Pandemics and Deforestation: A Surprising Connection

Multiple teams of virus hunters have been on a mission, scouring our planet’s rainforests to discover previously unknown viruses that carry the potential of transforming into pandemics. It is all part of a $200 million project called PREDICT, part of USAID’s Emerging Pandemic Threats (EPT) program. The PREDICT program was launched 2009 in an effort to better understand and discover viruses with pandemic potential that can move between animals and humans. In the seven years since its inception, PREDICT has examined 74,000 animals and discovered nearly 1,000 new viruses, among them being new rabies-like viruses and many SARS-like viruses in bats across 3 continents. One team of virus hunters has been busy exploring the Borneo rain forest in Malaysia, where they have sampled over 1,300 animals. Bats by far have proved to be the most fascinating creatures they have sampled. This is not surprising considering bats have long been known to carry a host of killer viruses and were the originators of the Ebola virus in West Africa as well as the pneumonia pandemic in 2003, known as SARS.

However, animals alone are not to blame for the recent rise in outbreaks of deadly viruses throughout the world. Humans, in this regard, have arguably had a bigger role in contributing to this pandemic phenomenon. The viruses discovered by the PREDICT teams have been circulating between different species of animals for thousands of years, often without causing them any noticeable harm. However, much more recently, humans have started entering the ecosystems of these animals as a consequence of deforestation. Ever increasing interactions between humans and the animals carrying these viruses have indisputably resulted in nasty outbreaks in the past, and the end is nowhere in sight. Only 15% of the world’s rainforests still remain intact, while the rest has been chopped down, converted into farmlands for agriculture or even developed in order to accommodate for our ever increasing population.
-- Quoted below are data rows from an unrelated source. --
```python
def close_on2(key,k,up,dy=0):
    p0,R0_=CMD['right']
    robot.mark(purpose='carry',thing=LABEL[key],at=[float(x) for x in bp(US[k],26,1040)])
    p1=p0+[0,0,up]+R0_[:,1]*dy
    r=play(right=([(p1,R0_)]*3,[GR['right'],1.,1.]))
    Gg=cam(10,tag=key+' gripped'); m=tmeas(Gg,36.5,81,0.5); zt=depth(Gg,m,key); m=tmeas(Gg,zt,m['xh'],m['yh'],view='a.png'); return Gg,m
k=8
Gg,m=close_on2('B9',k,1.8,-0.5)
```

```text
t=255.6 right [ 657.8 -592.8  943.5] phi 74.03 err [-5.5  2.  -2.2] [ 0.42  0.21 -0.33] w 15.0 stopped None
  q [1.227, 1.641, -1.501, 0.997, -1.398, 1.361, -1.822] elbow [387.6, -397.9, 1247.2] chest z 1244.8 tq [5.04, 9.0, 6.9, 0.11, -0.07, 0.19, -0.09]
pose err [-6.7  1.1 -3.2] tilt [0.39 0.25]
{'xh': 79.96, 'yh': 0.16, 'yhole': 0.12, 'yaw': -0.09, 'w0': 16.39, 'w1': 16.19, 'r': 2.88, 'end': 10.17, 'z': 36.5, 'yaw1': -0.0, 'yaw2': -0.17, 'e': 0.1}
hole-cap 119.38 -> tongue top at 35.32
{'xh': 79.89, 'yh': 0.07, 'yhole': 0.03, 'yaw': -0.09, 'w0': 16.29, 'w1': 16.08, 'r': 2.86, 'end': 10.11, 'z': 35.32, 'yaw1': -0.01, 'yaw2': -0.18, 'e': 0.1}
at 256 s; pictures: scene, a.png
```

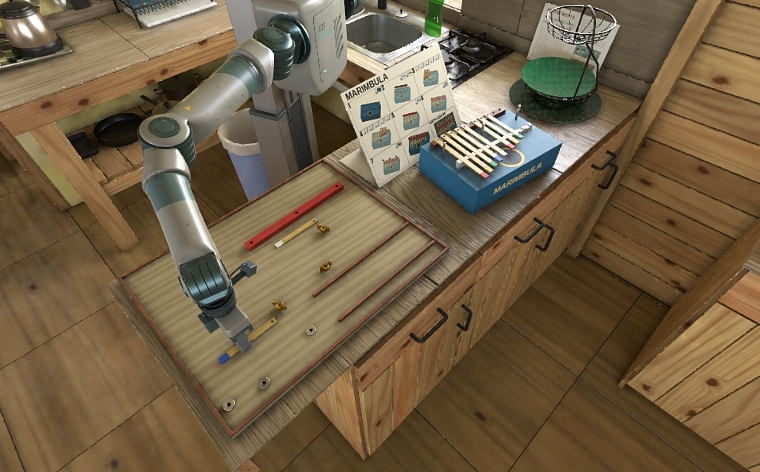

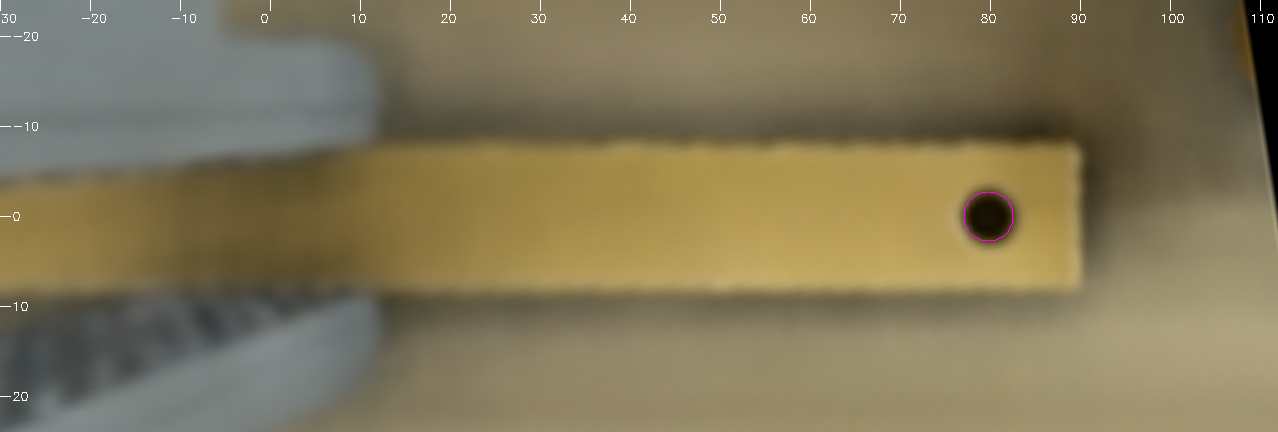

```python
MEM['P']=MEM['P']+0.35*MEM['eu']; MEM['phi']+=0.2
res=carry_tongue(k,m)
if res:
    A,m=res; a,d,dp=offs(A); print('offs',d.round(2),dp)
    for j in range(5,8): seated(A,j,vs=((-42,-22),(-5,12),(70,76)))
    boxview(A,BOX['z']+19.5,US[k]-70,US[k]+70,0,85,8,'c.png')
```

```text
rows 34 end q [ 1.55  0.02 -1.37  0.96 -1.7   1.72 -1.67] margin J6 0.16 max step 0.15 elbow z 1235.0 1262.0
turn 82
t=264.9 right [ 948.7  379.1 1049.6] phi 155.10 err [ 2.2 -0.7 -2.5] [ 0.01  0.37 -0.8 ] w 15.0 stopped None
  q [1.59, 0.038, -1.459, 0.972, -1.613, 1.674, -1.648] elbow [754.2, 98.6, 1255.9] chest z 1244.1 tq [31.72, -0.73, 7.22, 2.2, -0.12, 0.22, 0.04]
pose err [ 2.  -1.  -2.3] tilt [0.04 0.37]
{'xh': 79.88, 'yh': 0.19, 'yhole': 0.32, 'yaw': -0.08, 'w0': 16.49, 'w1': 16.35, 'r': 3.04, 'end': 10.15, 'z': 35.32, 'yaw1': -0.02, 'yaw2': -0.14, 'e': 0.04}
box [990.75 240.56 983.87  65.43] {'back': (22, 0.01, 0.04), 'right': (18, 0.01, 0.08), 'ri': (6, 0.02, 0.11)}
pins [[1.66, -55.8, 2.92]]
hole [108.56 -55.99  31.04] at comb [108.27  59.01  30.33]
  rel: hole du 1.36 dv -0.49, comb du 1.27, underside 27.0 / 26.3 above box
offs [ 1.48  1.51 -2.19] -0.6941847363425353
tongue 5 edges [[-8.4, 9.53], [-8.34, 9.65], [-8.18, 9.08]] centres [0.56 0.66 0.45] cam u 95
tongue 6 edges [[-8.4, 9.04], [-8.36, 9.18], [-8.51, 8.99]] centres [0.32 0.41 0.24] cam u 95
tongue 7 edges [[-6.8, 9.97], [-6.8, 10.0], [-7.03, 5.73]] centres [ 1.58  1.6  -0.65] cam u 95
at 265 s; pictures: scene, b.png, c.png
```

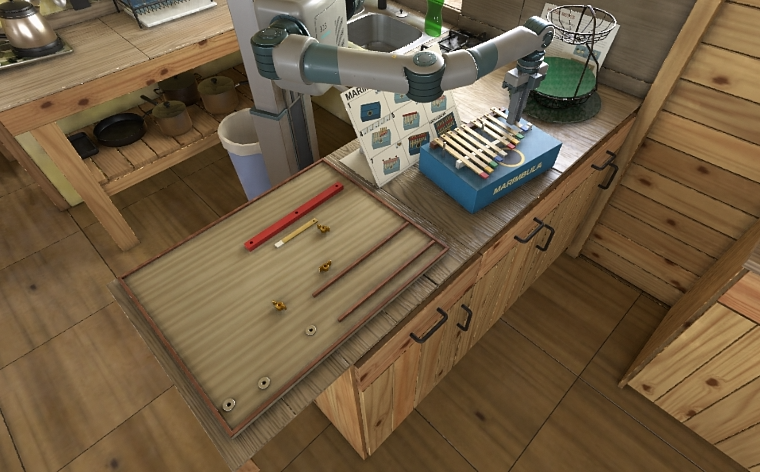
The project, despite its undoubted success, has drawn its fair share of critics, among them being infectious disease scientists who made a fair argument that it is not very useful to make a huge list of all possible viruses, as it is immensely difficult to predict the ones that hold the potential to turn into epidemics. The money, after all, could be better spent on dealing with the countless diseases that do currently impact humans. However, the virus hunters and the authorities backing them seem undeterred by all the criticism as they boldly move towards their mission of finding the next pandemic before it finds us. Only time will tell if these efforts ultimately prove successful or futile in deterring the viruses that can cause us great harm.